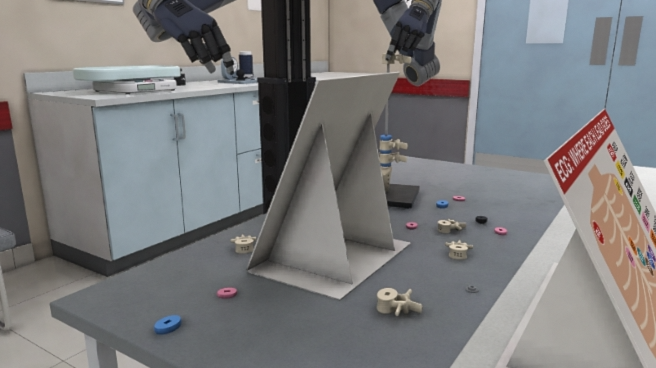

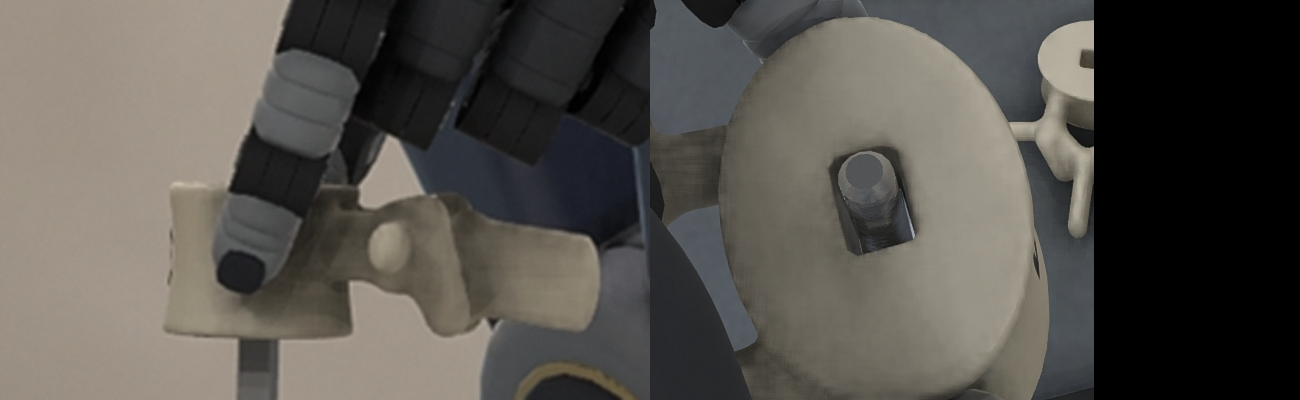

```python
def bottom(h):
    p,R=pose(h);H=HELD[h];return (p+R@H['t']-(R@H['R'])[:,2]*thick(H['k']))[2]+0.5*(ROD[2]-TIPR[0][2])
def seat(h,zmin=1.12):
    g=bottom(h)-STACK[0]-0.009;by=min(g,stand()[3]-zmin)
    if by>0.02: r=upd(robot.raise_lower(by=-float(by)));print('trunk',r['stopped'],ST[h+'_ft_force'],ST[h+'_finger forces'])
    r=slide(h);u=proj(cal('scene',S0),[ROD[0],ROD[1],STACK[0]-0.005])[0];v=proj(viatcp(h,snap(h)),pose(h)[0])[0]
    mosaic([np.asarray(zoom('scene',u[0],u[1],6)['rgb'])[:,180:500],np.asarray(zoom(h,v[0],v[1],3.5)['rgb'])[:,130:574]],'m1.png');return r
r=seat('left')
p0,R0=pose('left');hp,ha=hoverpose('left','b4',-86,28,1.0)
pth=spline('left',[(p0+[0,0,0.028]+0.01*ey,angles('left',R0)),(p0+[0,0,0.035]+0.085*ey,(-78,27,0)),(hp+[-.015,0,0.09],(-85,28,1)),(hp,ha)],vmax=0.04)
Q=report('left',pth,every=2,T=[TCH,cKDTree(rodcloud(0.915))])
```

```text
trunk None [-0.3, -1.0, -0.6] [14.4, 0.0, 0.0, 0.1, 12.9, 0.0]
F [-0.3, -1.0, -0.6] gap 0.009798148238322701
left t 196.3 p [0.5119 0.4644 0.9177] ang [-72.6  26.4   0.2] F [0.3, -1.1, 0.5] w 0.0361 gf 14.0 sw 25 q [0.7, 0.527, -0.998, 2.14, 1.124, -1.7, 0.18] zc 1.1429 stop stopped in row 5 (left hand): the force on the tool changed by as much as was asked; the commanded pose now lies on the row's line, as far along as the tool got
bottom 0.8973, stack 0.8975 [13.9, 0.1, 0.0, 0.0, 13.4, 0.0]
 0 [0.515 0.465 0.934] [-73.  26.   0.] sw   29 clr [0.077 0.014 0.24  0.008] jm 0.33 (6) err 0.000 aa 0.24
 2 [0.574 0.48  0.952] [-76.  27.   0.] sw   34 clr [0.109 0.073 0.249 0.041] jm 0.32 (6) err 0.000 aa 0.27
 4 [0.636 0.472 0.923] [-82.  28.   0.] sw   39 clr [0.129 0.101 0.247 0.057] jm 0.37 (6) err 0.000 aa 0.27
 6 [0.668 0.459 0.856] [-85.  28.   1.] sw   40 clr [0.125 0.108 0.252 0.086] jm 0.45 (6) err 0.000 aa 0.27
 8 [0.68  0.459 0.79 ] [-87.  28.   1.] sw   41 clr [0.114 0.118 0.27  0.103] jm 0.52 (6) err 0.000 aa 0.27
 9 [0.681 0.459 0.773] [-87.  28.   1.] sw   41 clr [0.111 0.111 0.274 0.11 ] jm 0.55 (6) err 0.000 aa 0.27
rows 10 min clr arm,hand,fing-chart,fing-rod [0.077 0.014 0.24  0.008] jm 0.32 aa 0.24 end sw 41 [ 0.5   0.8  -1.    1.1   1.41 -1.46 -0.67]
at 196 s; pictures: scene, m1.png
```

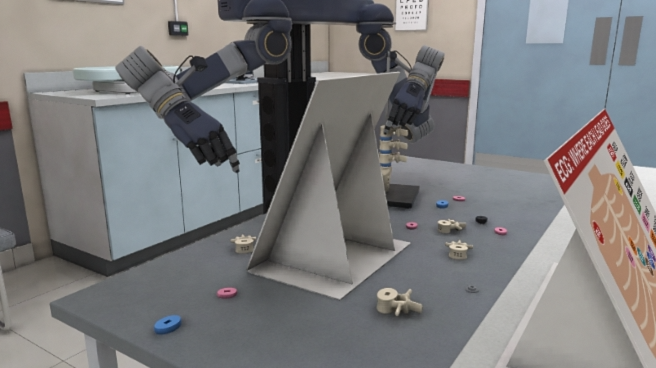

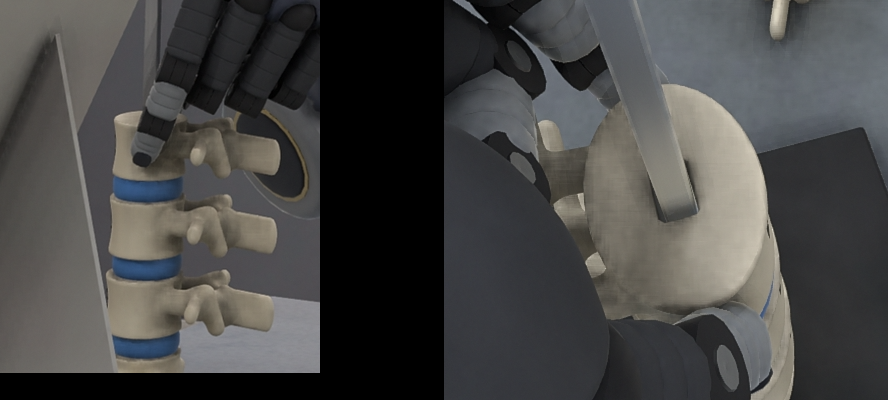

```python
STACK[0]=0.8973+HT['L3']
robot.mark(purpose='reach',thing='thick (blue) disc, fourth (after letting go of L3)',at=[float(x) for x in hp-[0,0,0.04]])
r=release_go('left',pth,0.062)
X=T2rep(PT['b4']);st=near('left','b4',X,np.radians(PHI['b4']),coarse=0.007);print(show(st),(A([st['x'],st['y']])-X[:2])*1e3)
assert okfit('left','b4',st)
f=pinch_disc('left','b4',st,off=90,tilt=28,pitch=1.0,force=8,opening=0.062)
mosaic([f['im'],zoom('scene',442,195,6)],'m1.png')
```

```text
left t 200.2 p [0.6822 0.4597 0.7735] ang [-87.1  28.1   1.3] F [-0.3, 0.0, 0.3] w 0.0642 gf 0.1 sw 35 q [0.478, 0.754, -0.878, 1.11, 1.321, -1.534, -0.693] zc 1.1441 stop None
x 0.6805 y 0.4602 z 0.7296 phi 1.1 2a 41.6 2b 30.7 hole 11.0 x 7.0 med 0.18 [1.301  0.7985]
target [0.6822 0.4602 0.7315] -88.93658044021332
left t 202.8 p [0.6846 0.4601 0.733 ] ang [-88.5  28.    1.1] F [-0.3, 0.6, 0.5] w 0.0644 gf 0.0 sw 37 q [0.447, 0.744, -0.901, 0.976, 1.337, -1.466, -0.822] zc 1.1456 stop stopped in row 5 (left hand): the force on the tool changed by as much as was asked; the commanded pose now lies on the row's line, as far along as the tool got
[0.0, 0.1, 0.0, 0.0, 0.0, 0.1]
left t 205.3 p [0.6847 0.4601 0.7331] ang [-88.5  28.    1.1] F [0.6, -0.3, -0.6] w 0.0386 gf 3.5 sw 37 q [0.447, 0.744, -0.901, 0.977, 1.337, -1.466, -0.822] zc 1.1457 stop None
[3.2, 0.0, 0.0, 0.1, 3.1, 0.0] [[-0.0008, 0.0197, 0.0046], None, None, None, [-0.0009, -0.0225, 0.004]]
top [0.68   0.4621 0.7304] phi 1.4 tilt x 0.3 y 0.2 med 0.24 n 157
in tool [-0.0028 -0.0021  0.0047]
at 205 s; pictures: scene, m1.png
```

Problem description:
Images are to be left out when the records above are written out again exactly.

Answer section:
```python
def bottom(h):
    p,R=pose(h);H=HELD[h];return (p+R@H['t']-(R@H['R'])[:,2]*thick(H['k']))[2]+0.5*(ROD[2]-TIPR[0][2])
def seat(h,zmin=1.12):
    g=bottom(h)-STACK[0]-0.009;by=min(g,stand()[3]-zmin)
    if by>0.02: r=upd(robot.raise_lower(by=-float(by)));print('trunk',r['stopped'],ST[h+'_ft_force'],ST[h+'_finger forces'])
    r=slide(h);u=proj(cal('scene',S0),[ROD[0],ROD[1],STACK[0]-0.005])[0];v=proj(viatcp(h,snap(h)),pose(h)[0])[0]
    mosaic([np.asarray(zoom('scene',u[0],u[1],6)['rgb'])[:,180:500],np.asarray(zoom(h,v[0],v[1],3.5)['rgb'])[:,130:574]],'m1.png');return r
r=seat('left')
p0,R0=pose('left');hp,ha=hoverpose('left','b4',-86,28,1.0)
pth=spline('left',[(p0+[0,0,0.028]+0.01*ey,angles('left',R0)),(p0+[0,0,0.035]+0.085*ey,(-78,27,0)),(hp+[-.015,0,0.09],(-85,28,1)),(hp,ha)],vmax=0.04)
Q=report('left',pth,every=2,T=[TCH,cKDTree(rodcloud(0.915))])
```

```text
trunk None [-0.3, -1.0, -0.6] [14.4, 0.0, 0.0, 0.1, 12.9, 0.0]
F [-0.3, -1.0, -0.6] gap 0.009798148238322701
left t 196.3 p [0.5119 0.4644 0.9177] ang [-72.6  26.4   0.2] F [0.3, -1.1, 0.5] w 0.0361 gf 14.0 sw 25 q [0.7, 0.527, -0.998, 2.14, 1.124, -1.7, 0.18] zc 1.1429 stop stopped in row 5 (left hand): the force on the tool changed by as much as was asked; the commanded pose now lies on the row's line, as far along as the tool got
bottom 0.8973, stack 0.8975 [13.9, 0.1, 0.0, 0.0, 13.4, 0.0]
 0 [0.515 0.465 0.934] [-73.  26.   0.] sw   29 clr [0.077 0.014 0.24  0.008] jm 0.33 (6) err 0.000 aa 0.24
 2 [0.574 0.48  0.952] [-76.  27.   0.] sw   34 clr [0.109 0.073 0.249 0.041] jm 0.32 (6) err 0.000 aa 0.27
 4 [0.636 0.472 0.923] [-82.  28.   0.] sw   39 clr [0.129 0.101 0.247 0.057] jm 0.37 (6) err 0.000 aa 0.27
 6 [0.668 0.459 0.856] [-85.  28.   1.] sw   40 clr [0.125 0.108 0.252 0.086] jm 0.45 (6) err 0.000 aa 0.27
 8 [0.68  0.459 0.79 ] [-87.  28.   1.] sw   41 clr [0.114 0.118 0.27  0.103] jm 0.52 (6) err 0.000 aa 0.27
 9 [0.681 0.459 0.773] [-87.  28.   1.] sw   41 clr [0.111 0.111 0.274 0.11 ] jm 0.55 (6) err 0.000 aa 0.27
rows 10 min clr arm,hand,fing-chart,fing-rod [0.077 0.014 0.24  0.008] jm 0.32 aa 0.24 end sw 41 [ 0.5   0.8  -1.    1.1   1.41 -1.46 -0.67]
at 196 s; pictures: scene, m1.png
```



```python
STACK[0]=0.8973+HT['L3']
robot.mark(purpose='reach',thing='thick (blue) disc, fourth (after letting go of L3)',at=[float(x) for x in hp-[0,0,0.04]])
r=release_go('left',pth,0.062)
X=T2rep(PT['b4']);st=near('left','b4',X,np.radians(PHI['b4']),coarse=0.007);print(show(st),(A([st['x'],st['y']])-X[:2])*1e3)
assert okfit('left','b4',st)
f=pinch_disc('left','b4',st,off=90,tilt=28,pitch=1.0,force=8,opening=0.062)
mosaic([f['im'],zoom('scene',442,195,6)],'m1.png')
```

```text
left t 200.2 p [0.6822 0.4597 0.7735] ang [-87.1  28.1   1.3] F [-0.3, 0.0, 0.3] w 0.0642 gf 0.1 sw 35 q [0.478, 0.754, -0.878, 1.11, 1.321, -1.534, -0.693] zc 1.1441 stop None
x 0.6805 y 0.4602 z 0.7296 phi 1.1 2a 41.6 2b 30.7 hole 11.0 x 7.0 med 0.18 [1.301  0.7985]
target [0.6822 0.4602 0.7315] -88.93658044021332
left t 202.8 p [0.6846 0.4601 0.733 ] ang [-88.5  28.    1.1] F [-0.3, 0.6, 0.5] w 0.0644 gf 0.0 sw 37 q [0.447, 0.744, -0.901, 0.976, 1.337, -1.466, -0.822] zc 1.1456 stop stopped in row 5 (left hand): the force on the tool changed by as much as was asked; the commanded pose now lies on the row's line, as far along as the tool got
[0.0, 0.1, 0.0, 0.0, 0.0, 0.1]
left t 205.3 p [0.6847 0.4601 0.7331] ang [-88.5  28.    1.1] F [0.6, -0.3, -0.6] w 0.0386 gf 3.5 sw 37 q [0.447, 0.744, -0.901, 0.977, 1.337, -1.466, -0.822] zc 1.1457 stop None
[3.2, 0.0, 0.0, 0.1, 3.1, 0.0] [[-0.0008, 0.0197, 0.0046], None, None, None, [-0.0009, -0.0225, 0.004]]
top [0.68   0.4621 0.7304] phi 1.4 tilt x 0.3 y 0.2 med 0.24 n 157
in tool [-0.0028 -0.0021  0.0047]
at 205 s; pictures: scene, m1.png
```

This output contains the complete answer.